Die NDR Recherchen für das Magazin "Panorama 3" zeigen nun, dass drei große, von Finanzinvestoren geführte Augenarztketten mittlerweile eine monopolartige Stellung in mehreren Städten und Landkreisen erreicht haben. So arbeiten beispielsweise in Kiel inzwischen mehr als die Hälfte aller ambulant tätigen Augenärztinnen und -ärzte für das Unternehmen Sanoptis. Es hat seit 2019 mehrere regionale Augenarztketten in Schleswig-Holstein übernommen. Ähnlich sieht es etwa in und um Augsburg in Bayern aus. Dort gehören etwa 15 Praxen und Kliniken zum Sanoptis-Konzern. Das Unternehmen wurde erst 2018 von einer Londoner Private-Equity-Gesellschaft gegründet und ist mittlerweile anscheinend die größte Augenarztkette in Deutschland. Genaue Daten sind aber nicht bekannt. Auf Fragen von "Panorama 3" zu verschiedenen Zahlen - etwa zu gekauften Praxen, durchgeführten Operationen und zum Umsatz - teilte Sanoptis mit, es beantworte "derartige Anfragen grundsätzlich nicht ".
Weitere Beispiele für offensichtlich marktbeherrschende Stellungen sind etwa in Nordbayern zu finden. Dort - in und um Nürnberg und Fürth - beschäftigt die Ober Scharrer Gruppe (OSG) einen Großteil der Augenärztinnen und -ärzte. Auch in Osnabrück scheint dies so zu sein. Insgesamt hat die OSG nach eigenen Angaben 125 Standorte in Deutschland und beschäftigt etwa 300 Augenärztinnen und -ärzte. Auf die Frage von "Panorama 3" nach möglichen regionalen Monopolen verweist die OSG auf die Gesamtzahl aller in Deutschland in Praxen und Krankenhäusern tätigen Augenärzte. Davon seien nur knapp 3,8 Prozent in ihrer Unternehmensgruppe beschäftigt. Auf die Frage zu konkreten Landkreisen und Städten ging die OSG in ihrer Antwort nicht ein.

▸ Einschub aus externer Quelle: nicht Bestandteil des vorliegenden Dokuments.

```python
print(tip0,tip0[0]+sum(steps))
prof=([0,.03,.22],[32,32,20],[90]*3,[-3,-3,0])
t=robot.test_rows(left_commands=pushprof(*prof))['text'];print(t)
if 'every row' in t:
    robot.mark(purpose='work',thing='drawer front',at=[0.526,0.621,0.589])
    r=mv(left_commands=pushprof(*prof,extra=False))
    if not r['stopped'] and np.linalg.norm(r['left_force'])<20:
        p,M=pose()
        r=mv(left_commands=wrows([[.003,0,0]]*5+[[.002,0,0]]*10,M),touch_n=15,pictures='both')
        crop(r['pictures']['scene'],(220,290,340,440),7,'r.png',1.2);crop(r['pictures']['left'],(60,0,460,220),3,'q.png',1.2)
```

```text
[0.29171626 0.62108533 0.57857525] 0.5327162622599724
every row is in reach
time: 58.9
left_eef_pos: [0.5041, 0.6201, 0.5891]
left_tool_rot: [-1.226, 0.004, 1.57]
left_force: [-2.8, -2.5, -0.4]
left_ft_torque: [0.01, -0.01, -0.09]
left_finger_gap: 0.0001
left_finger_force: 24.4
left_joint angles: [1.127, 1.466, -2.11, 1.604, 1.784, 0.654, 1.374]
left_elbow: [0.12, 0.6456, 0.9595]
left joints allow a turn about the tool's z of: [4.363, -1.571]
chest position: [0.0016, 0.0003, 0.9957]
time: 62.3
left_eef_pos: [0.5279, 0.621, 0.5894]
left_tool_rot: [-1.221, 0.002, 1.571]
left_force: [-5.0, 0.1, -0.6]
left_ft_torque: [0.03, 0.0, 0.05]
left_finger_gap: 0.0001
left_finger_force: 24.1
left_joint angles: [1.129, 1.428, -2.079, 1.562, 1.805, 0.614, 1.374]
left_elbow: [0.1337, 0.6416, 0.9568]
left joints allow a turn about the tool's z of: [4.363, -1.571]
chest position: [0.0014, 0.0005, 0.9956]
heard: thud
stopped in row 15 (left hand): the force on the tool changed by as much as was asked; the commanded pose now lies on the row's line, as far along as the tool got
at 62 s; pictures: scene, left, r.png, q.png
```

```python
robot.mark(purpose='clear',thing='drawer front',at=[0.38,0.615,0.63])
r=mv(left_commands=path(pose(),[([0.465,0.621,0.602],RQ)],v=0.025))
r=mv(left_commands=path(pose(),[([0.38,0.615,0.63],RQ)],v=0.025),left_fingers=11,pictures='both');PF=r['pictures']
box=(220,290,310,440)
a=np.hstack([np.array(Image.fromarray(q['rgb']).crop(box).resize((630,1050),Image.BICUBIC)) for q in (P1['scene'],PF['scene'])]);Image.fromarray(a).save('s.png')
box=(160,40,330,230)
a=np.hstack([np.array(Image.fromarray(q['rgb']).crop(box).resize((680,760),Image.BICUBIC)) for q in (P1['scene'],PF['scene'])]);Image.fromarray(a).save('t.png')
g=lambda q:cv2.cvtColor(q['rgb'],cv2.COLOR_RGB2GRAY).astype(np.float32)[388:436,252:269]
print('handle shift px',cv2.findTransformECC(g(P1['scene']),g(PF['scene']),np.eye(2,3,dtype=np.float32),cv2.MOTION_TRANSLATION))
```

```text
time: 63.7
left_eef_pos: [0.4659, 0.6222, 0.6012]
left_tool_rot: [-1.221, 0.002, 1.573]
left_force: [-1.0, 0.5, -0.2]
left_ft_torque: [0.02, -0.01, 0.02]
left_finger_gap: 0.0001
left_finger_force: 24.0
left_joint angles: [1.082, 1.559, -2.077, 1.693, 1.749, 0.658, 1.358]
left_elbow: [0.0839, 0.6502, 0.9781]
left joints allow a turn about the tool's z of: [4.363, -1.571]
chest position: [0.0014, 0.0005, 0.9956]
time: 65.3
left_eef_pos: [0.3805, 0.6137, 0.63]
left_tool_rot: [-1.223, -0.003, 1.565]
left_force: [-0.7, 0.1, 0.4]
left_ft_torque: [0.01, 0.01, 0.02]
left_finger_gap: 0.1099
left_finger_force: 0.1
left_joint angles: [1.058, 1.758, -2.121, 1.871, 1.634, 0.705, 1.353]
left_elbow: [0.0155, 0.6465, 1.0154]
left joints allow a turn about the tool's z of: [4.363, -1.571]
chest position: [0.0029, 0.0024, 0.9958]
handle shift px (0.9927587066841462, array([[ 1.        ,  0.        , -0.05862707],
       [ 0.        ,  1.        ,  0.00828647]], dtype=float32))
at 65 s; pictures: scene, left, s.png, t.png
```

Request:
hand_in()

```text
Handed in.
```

Die dritte große Augenarztkette, Artemis, hat ihre Zentrale in Nordhessen. Dort, im Lahn-Dill-Kreis mit mehr als 250.000 Einwohnern, arbeiten offenbar fast alle Augenärzte für die Firmengruppe. Auch in anderen Teilen Hessens gehören ihr viele Praxen und Kliniken. Artemis führt dort nach eigenen Angaben etwa die Hälfte aller Augenoperationen durch, ist aber auch durch Zukäufe in anderen Bundesländern gewachsen, etwa in Hamburg oder im Rheinland. Der Ärztliche Direktor und einer der Gründer von Artemis, Kaweh Schayan-Araghi, sagt im Interview mit "Panorama 3", seine Kette sei vor allem deshalb gewachsen, weil sie in der Region viele Praxen älterer Augenärztinnen und -ärzte übernommen habe, die ansonsten Schwierigkeiten gehabt hätten, Nachfolgerinnen bzw. Nachfolger zu finden. So trage Artemis dazu bei, die Versorgung zu sichern.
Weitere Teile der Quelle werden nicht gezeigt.